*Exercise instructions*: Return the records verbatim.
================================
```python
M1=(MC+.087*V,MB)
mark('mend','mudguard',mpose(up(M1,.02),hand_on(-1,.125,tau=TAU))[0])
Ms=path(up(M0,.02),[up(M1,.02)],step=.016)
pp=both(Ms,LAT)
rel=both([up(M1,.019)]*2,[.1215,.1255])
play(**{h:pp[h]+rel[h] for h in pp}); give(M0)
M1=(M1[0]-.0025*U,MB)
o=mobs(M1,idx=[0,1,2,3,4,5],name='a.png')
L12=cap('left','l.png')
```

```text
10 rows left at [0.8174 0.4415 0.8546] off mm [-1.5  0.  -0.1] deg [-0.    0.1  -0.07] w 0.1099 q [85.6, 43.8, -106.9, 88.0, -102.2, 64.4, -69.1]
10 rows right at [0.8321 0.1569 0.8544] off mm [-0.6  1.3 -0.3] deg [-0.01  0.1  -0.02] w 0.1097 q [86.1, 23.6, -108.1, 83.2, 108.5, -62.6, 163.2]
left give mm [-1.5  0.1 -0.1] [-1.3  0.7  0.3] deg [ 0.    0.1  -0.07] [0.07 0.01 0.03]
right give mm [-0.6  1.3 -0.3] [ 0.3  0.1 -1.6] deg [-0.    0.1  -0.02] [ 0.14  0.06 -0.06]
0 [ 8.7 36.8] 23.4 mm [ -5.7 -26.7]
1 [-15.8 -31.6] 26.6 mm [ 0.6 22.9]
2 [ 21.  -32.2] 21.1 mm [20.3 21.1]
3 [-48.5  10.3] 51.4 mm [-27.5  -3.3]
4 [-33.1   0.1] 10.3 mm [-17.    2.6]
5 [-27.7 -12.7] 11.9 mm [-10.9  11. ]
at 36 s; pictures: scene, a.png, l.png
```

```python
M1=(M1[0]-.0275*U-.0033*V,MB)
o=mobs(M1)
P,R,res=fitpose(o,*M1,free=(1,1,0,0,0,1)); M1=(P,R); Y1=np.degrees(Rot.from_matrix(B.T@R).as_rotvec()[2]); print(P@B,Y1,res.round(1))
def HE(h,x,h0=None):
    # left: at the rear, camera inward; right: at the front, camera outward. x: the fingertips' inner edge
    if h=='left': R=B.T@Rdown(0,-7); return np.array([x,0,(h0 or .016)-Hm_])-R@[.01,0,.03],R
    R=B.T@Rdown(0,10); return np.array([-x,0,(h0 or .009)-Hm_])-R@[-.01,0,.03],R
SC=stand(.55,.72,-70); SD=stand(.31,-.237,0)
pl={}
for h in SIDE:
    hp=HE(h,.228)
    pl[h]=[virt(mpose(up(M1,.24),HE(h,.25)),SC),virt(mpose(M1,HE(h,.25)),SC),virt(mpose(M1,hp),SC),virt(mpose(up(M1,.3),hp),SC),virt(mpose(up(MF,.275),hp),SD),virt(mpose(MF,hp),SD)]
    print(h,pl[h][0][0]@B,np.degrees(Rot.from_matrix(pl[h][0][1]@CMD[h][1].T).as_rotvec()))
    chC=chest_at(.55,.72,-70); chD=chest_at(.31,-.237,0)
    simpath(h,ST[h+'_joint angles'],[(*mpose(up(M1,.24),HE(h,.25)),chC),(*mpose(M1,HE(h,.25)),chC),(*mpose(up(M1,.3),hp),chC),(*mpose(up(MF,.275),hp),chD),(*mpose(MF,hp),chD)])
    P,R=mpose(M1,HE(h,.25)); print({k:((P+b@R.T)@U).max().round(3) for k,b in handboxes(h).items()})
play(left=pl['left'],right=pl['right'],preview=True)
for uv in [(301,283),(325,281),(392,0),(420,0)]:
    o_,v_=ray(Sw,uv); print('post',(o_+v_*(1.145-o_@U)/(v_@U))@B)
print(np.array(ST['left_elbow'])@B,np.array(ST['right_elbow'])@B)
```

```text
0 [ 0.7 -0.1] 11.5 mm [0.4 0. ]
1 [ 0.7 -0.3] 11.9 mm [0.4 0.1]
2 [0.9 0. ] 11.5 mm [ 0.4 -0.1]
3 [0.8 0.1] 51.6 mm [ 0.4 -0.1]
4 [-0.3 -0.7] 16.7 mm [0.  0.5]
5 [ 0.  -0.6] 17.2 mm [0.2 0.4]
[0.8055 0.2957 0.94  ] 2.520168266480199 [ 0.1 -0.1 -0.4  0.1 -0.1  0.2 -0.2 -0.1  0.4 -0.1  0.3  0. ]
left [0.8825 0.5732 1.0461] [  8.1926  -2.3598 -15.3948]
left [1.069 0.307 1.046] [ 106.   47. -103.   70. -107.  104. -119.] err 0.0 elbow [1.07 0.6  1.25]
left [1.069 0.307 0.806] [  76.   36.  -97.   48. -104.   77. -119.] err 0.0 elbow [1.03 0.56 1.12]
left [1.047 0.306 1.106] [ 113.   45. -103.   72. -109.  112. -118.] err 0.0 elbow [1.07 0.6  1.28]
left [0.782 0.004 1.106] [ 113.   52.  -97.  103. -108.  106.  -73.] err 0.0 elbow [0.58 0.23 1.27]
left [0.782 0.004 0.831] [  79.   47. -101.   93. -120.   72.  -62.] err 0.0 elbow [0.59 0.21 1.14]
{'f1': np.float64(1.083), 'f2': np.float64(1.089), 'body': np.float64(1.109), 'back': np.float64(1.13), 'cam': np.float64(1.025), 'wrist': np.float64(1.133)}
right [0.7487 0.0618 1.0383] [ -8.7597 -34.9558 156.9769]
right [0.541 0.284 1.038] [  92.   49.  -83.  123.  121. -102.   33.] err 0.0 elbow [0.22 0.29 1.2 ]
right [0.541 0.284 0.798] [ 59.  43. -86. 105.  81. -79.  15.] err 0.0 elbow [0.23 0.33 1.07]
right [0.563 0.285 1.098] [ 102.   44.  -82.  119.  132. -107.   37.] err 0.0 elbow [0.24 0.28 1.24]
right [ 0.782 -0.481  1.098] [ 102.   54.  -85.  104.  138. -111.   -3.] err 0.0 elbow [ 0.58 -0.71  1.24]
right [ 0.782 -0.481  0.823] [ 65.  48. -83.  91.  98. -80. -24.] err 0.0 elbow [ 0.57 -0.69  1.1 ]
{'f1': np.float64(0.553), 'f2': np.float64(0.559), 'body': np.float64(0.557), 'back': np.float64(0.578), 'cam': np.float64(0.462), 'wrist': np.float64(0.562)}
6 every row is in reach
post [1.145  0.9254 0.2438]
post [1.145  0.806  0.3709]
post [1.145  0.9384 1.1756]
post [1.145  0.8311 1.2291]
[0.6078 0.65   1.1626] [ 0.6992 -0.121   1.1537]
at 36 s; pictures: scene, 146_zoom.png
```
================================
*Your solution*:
```python
M1=(MC+.087*V,MB)
mark('mend','mudguard',mpose(up(M1,.02),hand_on(-1,.125,tau=TAU))[0])
Ms=path(up(M0,.02),[up(M1,.02)],step=.016)
pp=both(Ms,LAT)
rel=both([up(M1,.019)]*2,[.1215,.1255])
play(**{h:pp[h]+rel[h] for h in pp}); give(M0)
M1=(M1[0]-.0025*U,MB)
o=mobs(M1,idx=[0,1,2,3,4,5],name='a.png')
L12=cap('left','l.png')
```

```text
10 rows left at [0.8174 0.4415 0.8546] off mm [-1.5  0.  -0.1] deg [-0.    0.1  -0.07] w 0.1099 q [85.6, 43.8, -106.9, 88.0, -102.2, 64.4, -69.1]
10 rows right at [0.8321 0.1569 0.8544] off mm [-0.6  1.3 -0.3] deg [-0.01  0.1  -0.02] w 0.1097 q [86.1, 23.6, -108.1, 83.2, 108.5, -62.6, 163.2]
left give mm [-1.5  0.1 -0.1] [-1.3  0.7  0.3] deg [ 0.    0.1  -0.07] [0.07 0.01 0.03]
right give mm [-0.6  1.3 -0.3] [ 0.3  0.1 -1.6] deg [-0.    0.1  -0.02] [ 0.14  0.06 -0.06]
0 [ 8.7 36.8] 23.4 mm [ -5.7 -26.7]
1 [-15.8 -31.6] 26.6 mm [ 0.6 22.9]
2 [ 21.  -32.2] 21.1 mm [20.3 21.1]
3 [-48.5  10.3] 51.4 mm [-27.5  -3.3]
4 [-33.1   0.1] 10.3 mm [-17.    2.6]
5 [-27.7 -12.7] 11.9 mm [-10.9  11. ]
at 36 s; pictures: scene, a.png, l.png
```

```python
M1=(M1[0]-.0275*U-.0033*V,MB)
o=mobs(M1)
P,R,res=fitpose(o,*M1,free=(1,1,0,0,0,1)); M1=(P,R); Y1=np.degrees(Rot.from_matrix(B.T@R).as_rotvec()[2]); print(P@B,Y1,res.round(1))
def HE(h,x,h0=None):
    # left: at the rear, camera inward; right: at the front, camera outward. x: the fingertips' inner edge
    if h=='left': R=B.T@Rdown(0,-7); return np.array([x,0,(h0 or .016)-Hm_])-R@[.01,0,.03],R
    R=B.T@Rdown(0,10); return np.array([-x,0,(h0 or .009)-Hm_])-R@[-.01,0,.03],R
SC=stand(.55,.72,-70); SD=stand(.31,-.237,0)
pl={}
for h in SIDE:
    hp=HE(h,.228)
    pl[h]=[virt(mpose(up(M1,.24),HE(h,.25)),SC),virt(mpose(M1,HE(h,.25)),SC),virt(mpose(M1,hp),SC),virt(mpose(up(M1,.3),hp),SC),virt(mpose(up(MF,.275),hp),SD),virt(mpose(MF,hp),SD)]
    print(h,pl[h][0][0]@B,np.degrees(Rot.from_matrix(pl[h][0][1]@CMD[h][1].T).as_rotvec()))
    chC=chest_at(.55,.72,-70); chD=chest_at(.31,-.237,0)
    simpath(h,ST[h+'_joint angles'],[(*mpose(up(M1,.24),HE(h,.25)),chC),(*mpose(M1,HE(h,.25)),chC),(*mpose(up(M1,.3),hp),chC),(*mpose(up(MF,.275),hp),chD),(*mpose(MF,hp),chD)])
    P,R=mpose(M1,HE(h,.25)); print({k:((P+b@R.T)@U).max().round(3) for k,b in handboxes(h).items()})
play(left=pl['left'],right=pl['right'],preview=True)
for uv in [(301,283),(325,281),(392,0),(420,0)]:
    o_,v_=ray(Sw,uv); print('post',(o_+v_*(1.145-o_@U)/(v_@U))@B)
print(np.array(ST['left_elbow'])@B,np.array(ST['right_elbow'])@B)
```

```text
0 [ 0.7 -0.1] 11.5 mm [0.4 0. ]
1 [ 0.7 -0.3] 11.9 mm [0.4 0.1]
2 [0.9 0. ] 11.5 mm [ 0.4 -0.1]
3 [0.8 0.1] 51.6 mm [ 0.4 -0.1]
4 [-0.3 -0.7] 16.7 mm [0.  0.5]
5 [ 0.  -0.6] 17.2 mm [0.2 0.4]
[0.8055 0.2957 0.94  ] 2.520168266480199 [ 0.1 -0.1 -0.4  0.1 -0.1  0.2 -0.2 -0.1  0.4 -0.1  0.3  0. ]
left [0.8825 0.5732 1.0461] [  8.1926  -2.3598 -15.3948]
left [1.069 0.307 1.046] [ 106.   47. -103.   70. -107.  104. -119.] err 0.0 elbow [1.07 0.6  1.25]
left [1.069 0.307 0.806] [  76.   36.  -97.   48. -104.   77. -119.] err 0.0 elbow [1.03 0.56 1.12]
left [1.047 0.306 1.106] [ 113.   45. -103.   72. -109.  112. -118.] err 0.0 elbow [1.07 0.6  1.28]
left [0.782 0.004 1.106] [ 113.   52.  -97.  103. -108.  106.  -73.] err 0.0 elbow [0.58 0.23 1.27]
left [0.782 0.004 0.831] [  79.   47. -101.   93. -120.   72.  -62.] err 0.0 elbow [0.59 0.21 1.14]
{'f1': np.float64(1.083), 'f2': np.float64(1.089), 'body': np.float64(1.109), 'back': np.float64(1.13), 'cam': np.float64(1.025), 'wrist': np.float64(1.133)}
right [0.7487 0.0618 1.0383] [ -8.7597 -34.9558 156.9769]
right [0.541 0.284 1.038] [  92.   49.  -83.  123.  121. -102.   33.] err 0.0 elbow [0.22 0.29 1.2 ]
right [0.541 0.284 0.798] [ 59.  43. -86. 105.  81. -79.  15.] err 0.0 elbow [0.23 0.33 1.07]
right [0.563 0.285 1.098] [ 102.   44.  -82.  119.  132. -107.   37.] err 0.0 elbow [0.24 0.28 1.24]
right [ 0.782 -0.481  1.098] [ 102.   54.  -85.  104.  138. -111.   -3.] err 0.0 elbow [ 0.58 -0.71  1.24]
right [ 0.782 -0.481  0.823] [ 65.  48. -83.  91.  98. -80. -24.] err 0.0 elbow [ 0.57 -0.69  1.1 ]
{'f1': np.float64(0.553), 'f2': np.float64(0.559), 'body': np.float64(0.557), 'back': np.float64(0.578), 'cam': np.float64(0.462), 'wrist': np.float64(0.562)}
6 every row is in reach
post [1.145  0.9254 0.2438]
post [1.145  0.806  0.3709]
post [1.145  0.9384 1.1756]
post [1.145  0.8311 1.2291]
[0.6078 0.65   1.1626] [ 0.6992 -0.121   1.1537]
at 36 s; pictures: scene, 146_zoom.png
```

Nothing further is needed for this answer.